Peterson, a former middle school liaison officer, then shot Trice, police said.

Sitting in the pool of blood where his cousin fell — eyes swollen from crying — Joe Williams, 20, said Thursday that he saw the officer shoot Trice. He insisted that his cousin, who turned 21 on Monday, had no gun.

Police have said that two guns were found at the scene, including one that would not have been used by a police officer.

“I’m positive,” Williams said. “He (Trice) didn’t have no gun. I’d just been wrestling with him at the park. He didn’t have no gun.”

He said the police sergeant was accidentally shot by another officer.

“The other cop was in the line of fire with the other cop,” he said. “I saw my cousin go down. The officer walked up and shot him three or four more times.

“They put handcuffs on him after that and let him lay there for 10 more minutes, bleeding to death. They put the cop in the ambulance and then came and took the cuffs off, rolled my man over and tried to resuscitate him.”

Williams, along with a woman who also claimed to have witnessed the shooting, said the first shots were fired just outside the park, which is about two blocks from where Trice fell.

As many as a dozen police officers and crime scene investigators, some using dogs, continued early Thursday to search for more evidence, including, one officer said, additional shell casings.

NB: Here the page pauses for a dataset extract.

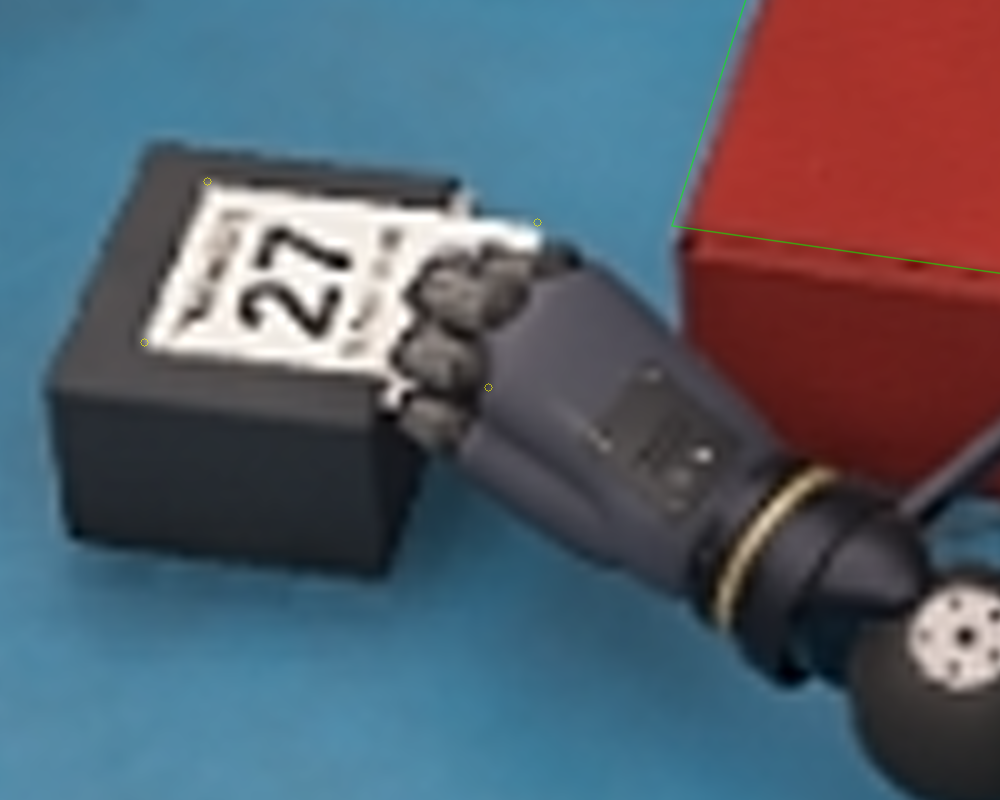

Officials from the new Rock Island County Integrity Task Force said that six casings were recovered from the area where Trice died, and two spent rounds were recovered from inside Peterson’s vest.

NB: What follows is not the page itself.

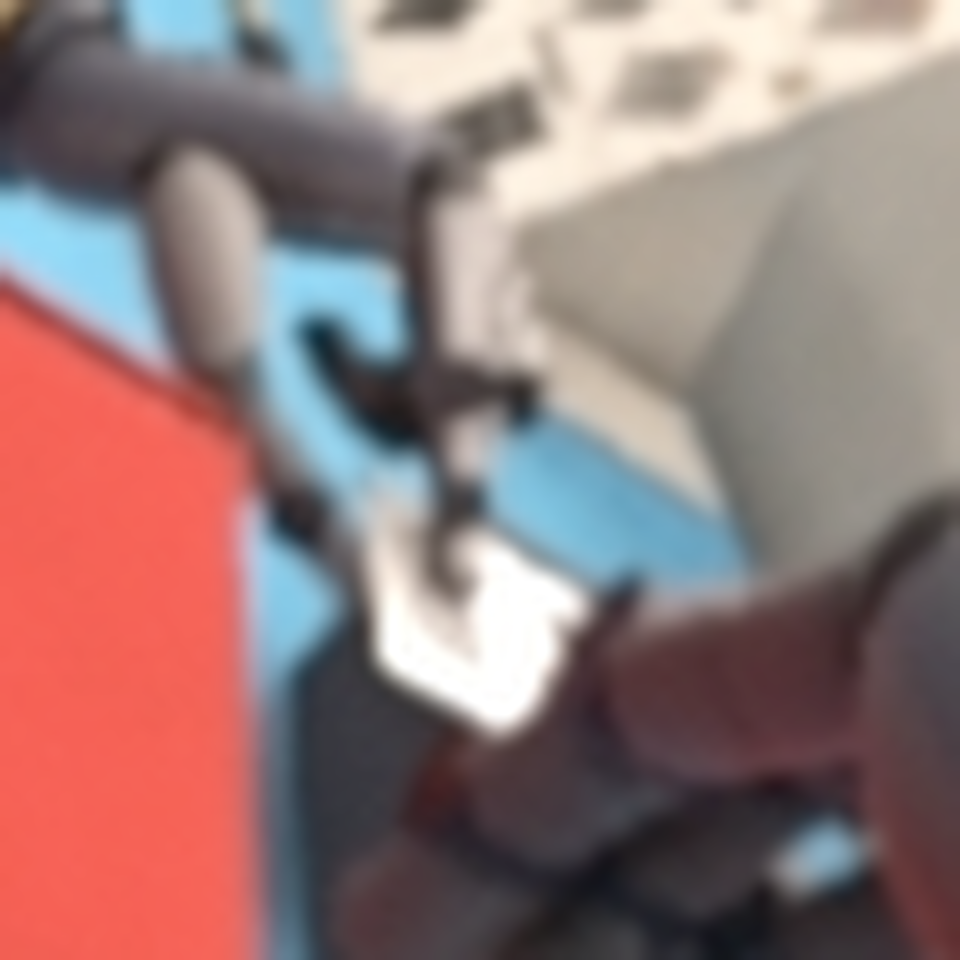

Trice’s grandmother, Maggie Trice, said she also witnessed the shooting.

She said her grandson was trying to get to her house when police shot him. She received a telephone call and was told police were shooting at her grandson and said she heard a shot before going to the door.

“I was begging for the police don’t shoot my child,” she said.

Trice said her grandson was shot at least twice, and doctors told her one bullet hit his heart. She did not see the entire incident and did not see her grandson shoot at police.

Rock Island County Coroner Sharon Anderson said an autopsy was being performed Thursday afternoon in Rockford, Ill. That procedure should reveal the number of shots that struck Trice.

“I think he was on the ground when they shot him the second time,” his grandmother said.

After the shooting, Trice saw police giving her grandson mouth-to-mouth resuscitation, but she said she knew he was already dead. She said police would not let her out the door of the house until her grandson was being loaded into an ambulance.

She was then kept outside her home until about 3 a.m. Thursday.

“I think police could have handled it better without killing him,” she said. “I was not aware of him having a gun.”

She and Williams both said Trice was popular in the community and known for his kindness.

Williams said Trice’s popularity was part of the reason so many people from the neighborhood continued to descend upon the scene Thursday. A small cross was pushed into the ground next to the pooling and the smeared bloodstains. Some brought flowers. One person left a partial 40-ounce beer next to the cross.

As police moved their search from the area of the park to the immediate shooting scene, which was in an alley adjoining Trice’s yard, the crowd grew agitated. Some of those who sat on curbs around Trice’s house shouted accusations at officers.

Maggie Trice acknowledged that her grandson had criminal convictions, including one for reckless discharge of a firearm, but she said most of his crimes were not of a violent nature. She said he had frequent run-ins with police.

“Every time he made a move, they’d pick on him,” she said.

Williams said the repeated gunshots were unnecessary and wonders whether his cousin’s life could have been saved if police had acted sooner.

“I knew my cousin was dead when they finally got him on the stretcher,” he said. “I seen his face.”